Actually, the closed captioning didn't mean that the Simpsons team was secretly trying to needle Disney; it's just an example of how sitcom jokes are constantly tweaked in the writing room at the last minute, in this case after the script was already sent off to closed captioning. Simpsons writers use the "Diznee" spelling just in case the line is used and the real Mouse gets mad. They could (theoretically, anyway) point to the script and say, "See? We didn't mean YOU.")

But it's this sort of obsessiveness--which creator Matt Groening has remarked gets annoying--that's satirized in the recurring character of Comic Book Guy, who at one point commented: "Last night's 'Itchy & Scratchy' was, without a doubt, the worst episode ever. Rest assured, I was on the Internet within minutes, registering my disgust throughout the world."

Also decorating the walls of the writing room was an old photo from Studio 54, in which a tall young preppie guy could be seen standing next to Andy Warhol. And beneath that photo was that same tall guy, Ian Maxtone-Graham--still tall and preppie, but now 40 and a Simpsons co-executive producer, who was showing me around.

"You only have to be 40 to be an elder statesman" in comedy writing at this point, as Simpsons alumnus and Futurama showrunner David X. Cohen remarked to me some time ago, so I guess that's what Maxtone-Graham is now--a Simpsons elder statesman.
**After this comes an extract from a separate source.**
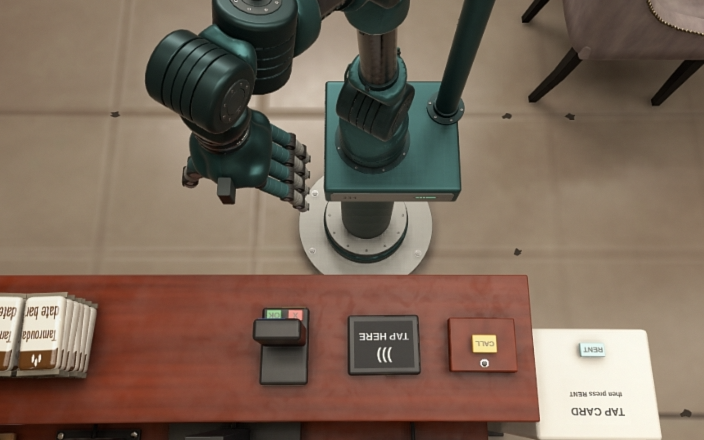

"What can you do?" he shrugged. "I find it so hilarious when you see the published ages of people and you just kind of roll your eyes and go, 'yeah, OK, you're 34.'"

The upside is that Maxtone-Graham is a triathlete who also swims on the UCLA masters team, and he noted that "the good thing about swimming is every five years you move into a new age group." So now he doesn't have to compete anymore "against those 35-year-old whippersnappers."
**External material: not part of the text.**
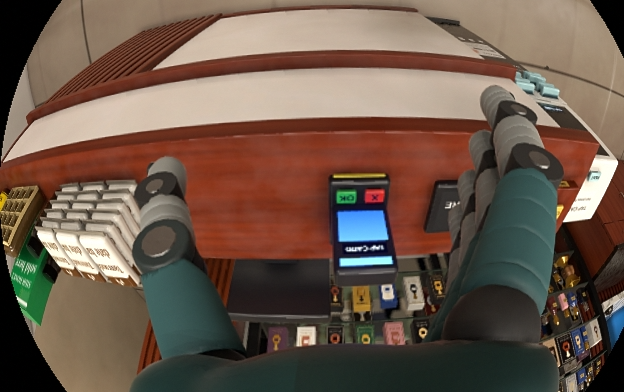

Unlike some of his younger, more driven peers--whose typical route to the top of the comedy-writing heap began with a fast jump from The Harvard Lampoon--Maxtone-Graham has a rather full, laid-back life beyond his work. He goes spearfishing and kayaking, reads an enormous amount, cooks elaborate meals on weekends, and almost never watches TV.
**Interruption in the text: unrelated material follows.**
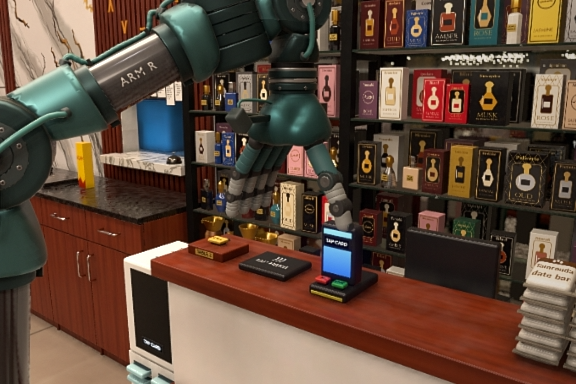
His career has been similarly relaxed, even somewhat meandering. His first job after graduation from Brown was as a support diver for an underwater research project; his second was an internship at the Riverside (Calif.) Press-Enterprise. His resume since then includes stints at a game show, The National Lampoon, Not Necessarily the News, Saturday Night Live (he co-wrote the Adam Sandler "Hanukah Song")... and somewhere in that path, four straight years of unemployment.

Although Maxtone-Graham had worked on parody issues of his college paper, "I actually saw myself as not being quite funny enough to make the grade," he recalled. "I thought I'd be a journalist and maybe a photographer. I knew a lot of guys at The Lampoon and I thought, 'Well, I'm funny, but these guys are funnier than I am.'" Thus, the internship as a Press-Enterprise copy aide, which Maxtone-Graham desperately hoped would lead to a entry-level job as a real reporter there "and begin that long, slow march towards a decent job on a decent paper."

When he didn't get it, he went to live on the floor of a friend who was writing for the old TV satire show, Not Necessarily the News. The friend suggested Maxtone-Graham write some sample sketches for the show. "Throughout my career every single good thing that's happened has begun with a bad thing," Maxtone-Graham reflected. Years later, when he was at the National Lampoon during its failing, final days, Jack Handey (of Saturday Night Live's "Deep Thoughts" fame) suggested Maxtone-Graham try writing for SNL.

Handey had seen Maxtone-Graham's contributions to Army Man, a legendary and rather surreal newsletter for comedy writers published in the late '80s by George Meyer (now a veteran Simpsons writer and, like Maxtone-Graham, co-executive producer under showrunner Mike Scully.)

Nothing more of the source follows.